Monterey Park transformed the Chinese American experience, NYT, Jan. 23, 2023.

By David Pierson

Known as the first suburban Chinatown, the city would spearhead massive demographic changes across Southern California.

There are few places in the United States that hold greater significance to the Chinese American community than Monterey Park, Calif.
Known as the first suburban Chinatown, the city owes its changes to the late Chinese American real estate developer Fred Hsieh, who promoted the community about seven miles east of downtown Los Angeles as the “Chinese Beverly Hills.”
His vision would ignite a demographic transformation starting in the 1970s as Monterey Park and the neighboring city of Alhambra welcomed more and more middle-class ethnic Chinese residents from both home and abroad. In 1983, the city made history by naming its first Chinese American female mayor, Lily Lee Chen.
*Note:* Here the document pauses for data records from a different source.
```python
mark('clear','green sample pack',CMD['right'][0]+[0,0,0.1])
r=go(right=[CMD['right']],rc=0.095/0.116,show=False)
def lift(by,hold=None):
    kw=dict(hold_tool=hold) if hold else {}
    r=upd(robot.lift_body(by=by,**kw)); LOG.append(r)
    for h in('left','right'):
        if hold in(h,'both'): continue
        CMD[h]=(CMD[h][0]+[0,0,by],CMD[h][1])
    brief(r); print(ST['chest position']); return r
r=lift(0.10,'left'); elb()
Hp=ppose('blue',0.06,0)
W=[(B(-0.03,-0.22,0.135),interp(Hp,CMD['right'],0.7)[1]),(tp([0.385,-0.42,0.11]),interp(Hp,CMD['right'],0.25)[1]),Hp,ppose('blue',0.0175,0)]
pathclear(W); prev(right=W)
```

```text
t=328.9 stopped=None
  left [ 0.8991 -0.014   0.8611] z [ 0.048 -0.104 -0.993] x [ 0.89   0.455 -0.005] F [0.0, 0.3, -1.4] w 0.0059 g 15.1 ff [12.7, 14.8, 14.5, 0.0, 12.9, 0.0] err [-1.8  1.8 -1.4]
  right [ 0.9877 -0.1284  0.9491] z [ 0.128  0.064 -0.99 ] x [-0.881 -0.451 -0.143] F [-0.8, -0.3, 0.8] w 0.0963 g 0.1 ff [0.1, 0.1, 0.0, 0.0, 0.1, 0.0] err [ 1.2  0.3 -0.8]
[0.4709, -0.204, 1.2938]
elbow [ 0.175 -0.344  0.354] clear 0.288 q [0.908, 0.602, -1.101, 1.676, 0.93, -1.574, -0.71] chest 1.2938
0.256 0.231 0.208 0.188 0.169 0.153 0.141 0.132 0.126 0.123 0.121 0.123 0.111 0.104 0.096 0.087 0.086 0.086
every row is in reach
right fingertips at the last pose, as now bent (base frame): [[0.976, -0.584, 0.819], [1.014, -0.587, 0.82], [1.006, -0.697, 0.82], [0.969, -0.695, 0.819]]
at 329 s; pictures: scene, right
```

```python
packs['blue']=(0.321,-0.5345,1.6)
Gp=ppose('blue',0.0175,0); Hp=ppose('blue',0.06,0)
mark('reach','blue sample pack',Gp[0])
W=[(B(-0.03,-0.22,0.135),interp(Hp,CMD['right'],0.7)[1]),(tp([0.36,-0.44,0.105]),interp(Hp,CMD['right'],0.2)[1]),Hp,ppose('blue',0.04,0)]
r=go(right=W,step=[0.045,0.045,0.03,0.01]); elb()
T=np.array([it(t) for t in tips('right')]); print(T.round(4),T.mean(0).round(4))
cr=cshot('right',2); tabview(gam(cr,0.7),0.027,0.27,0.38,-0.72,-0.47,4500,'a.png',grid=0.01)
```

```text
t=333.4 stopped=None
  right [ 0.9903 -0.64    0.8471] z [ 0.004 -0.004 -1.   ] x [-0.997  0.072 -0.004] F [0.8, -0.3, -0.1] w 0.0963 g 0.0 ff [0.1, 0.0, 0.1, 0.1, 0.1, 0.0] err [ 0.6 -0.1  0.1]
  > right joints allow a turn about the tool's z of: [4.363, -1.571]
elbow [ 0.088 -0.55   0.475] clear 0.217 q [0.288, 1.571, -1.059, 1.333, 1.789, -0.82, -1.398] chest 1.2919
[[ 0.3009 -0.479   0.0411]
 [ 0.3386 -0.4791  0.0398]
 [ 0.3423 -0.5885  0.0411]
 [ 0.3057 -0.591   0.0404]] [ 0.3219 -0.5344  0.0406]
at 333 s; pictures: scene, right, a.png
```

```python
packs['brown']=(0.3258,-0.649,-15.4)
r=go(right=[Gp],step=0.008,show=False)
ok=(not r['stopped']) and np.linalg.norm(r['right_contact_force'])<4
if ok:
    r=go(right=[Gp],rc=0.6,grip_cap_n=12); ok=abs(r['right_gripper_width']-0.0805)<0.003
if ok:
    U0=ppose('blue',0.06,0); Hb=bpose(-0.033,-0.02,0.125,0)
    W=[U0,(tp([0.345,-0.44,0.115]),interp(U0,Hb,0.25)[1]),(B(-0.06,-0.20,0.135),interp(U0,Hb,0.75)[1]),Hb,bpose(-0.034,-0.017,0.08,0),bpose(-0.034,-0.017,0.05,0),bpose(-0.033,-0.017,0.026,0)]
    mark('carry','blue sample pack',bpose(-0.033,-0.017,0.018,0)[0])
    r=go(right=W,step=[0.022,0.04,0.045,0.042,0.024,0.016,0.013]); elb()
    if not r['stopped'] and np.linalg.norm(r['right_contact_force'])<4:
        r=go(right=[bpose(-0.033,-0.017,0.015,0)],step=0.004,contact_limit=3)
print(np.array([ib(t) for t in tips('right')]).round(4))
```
Delegations from China and Taiwan made a point of visiting Monterey Park on trips to Los Angeles. Monterey Park’s development mirrored the changes taking place thousands of miles away in Asia. While many of the first ethnic Chinese residents in the city came from Hong Kong and Taiwan, it would increasingly take in arrivals from mainland China starting around 2000 as the world’s most populous country experienced historic economic growth. Trade between the United States and China compelled more wealthy Chinese immigrants to plant roots in the city, but it also made it a destination for undocumented immigrants, who were funneled into jobs in the suburb’s many restaurants, nail salons and massage parlors.